“你光說何老道何老道的,何老道是那廢柴的爺爺吧。廢柴的爺爺厲害,廢柴不一定就厲害啊。”司曼抗議道。“也許我們書涵可以抓準時機,用一塊狗血石就撂倒紅皮蝦也說不定呢!”

“哼,一塊狗血石?”黃老太太冷笑道,“人家拿狗血石當彈珠玩大的,會不知道防備?再說,何老道還有攝魂鈴呢。紅皮蝦給了廢柴孫子,攝魂鈴也一定會給他的,要不然他可鎮不住那只蝦。”

“攝魂鈴是什麼?”書涵的問題又惹得黃老太太一陣嘲笑。

“你連攝魂鈴都不知道?那是驅妖人必備的道具。我上次就是被狗血困住,又見那老道拿出攝魂鈴來,才不得不服了輸的。狗血只可以困住妖怪的行動,可攝魂鈴卻能強迫妖怪簽下契約。一旦簽了契約,就一輩子都不得不為奴了。”黃老太太一想到當年的事,就心有餘悸。“當時要不是我見機得早,急忙喊出我是有人家的,沒準就被那老道收去了。他們驅妖人,是不會搶別人的妖怪的。”

“書涵,那你其它的石頭都是做什麼用的啊?”司曼對黃老太太的經歷不感興趣,拿起書涵的手鍊研究起來。
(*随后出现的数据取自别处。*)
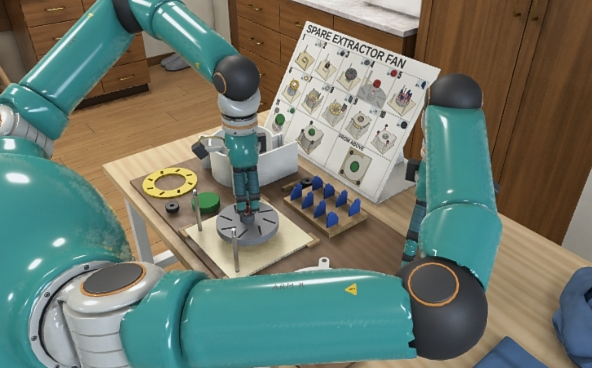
“這個綠色的是界石,我用了一塊。”書涵指著手鍊一一介紹,“這藍色的是念石,可以吸收靈魂的怨念,轉化為靈氣。這兩塊都吸收滿了,所以才發光的。我要是有時間拿去賣,早就摘下來了。”藍色的石頭上,果然閃爍著微弱的光芒。如果不仔細看都看不出來。

“咦?可以賣的嗎?”司曼驚訝地問。

“不買賣的話,我又哪來的這些石頭呢?”書涵繼續指著紫色的石頭說,“這個是寂石,據說可以對付冥界的魔鬼們。只是我從沒用過,不知道有什麼作用呢。”她眼前不由閃過那個黑暗的身影,和他那強大的冥塵力量。頓時覺得,也許真像黃老太太所說的,這些石頭都沒什麼大用。

之後,便是長時間的沉默。幾人都是一言不發。

書涵知道,黃老太太說的沒錯,天一門一定有更多道具。她拿著這幾塊石頭,簡直就是和龍王比寶的乞丐一樣。而那個何畢笙,就是把狗血石當彈珠一樣玩大的少爺。就算他再廢,帶著一個強大的妖怪也足夠對付書涵的了。而書涵,並沒有什麼把握可以對付他們。

回到翠屏居時已是深夜,書涵怎麼也睡不著。翻來覆去直到天矇矇亮,剛有點迷糊了,電話突然又響了。

接起來卻是昊霖,說是正要和傳佳去爬翠屏山,問她能不能有時間到山上碰面。既然已被吵醒,沒時間也變成有時間了。書涵便爬了起來。

司曼和小凡還在睡著,書涵一個人上了山。心中對這種偷偷摸摸的情況厭煩到極點。想著一見到昊霖,第一件事就是把這個尷尬局面解決掉。

她爬到山上時還早,自然是先轉去看翠女山神。還沒走進偏院,就看到那棵神龕古樹上掛紅結綵的。書涵還當翠女粽子和小歪和尚要成婚了呢,結果走進去一看,卻完全不是那麼回事。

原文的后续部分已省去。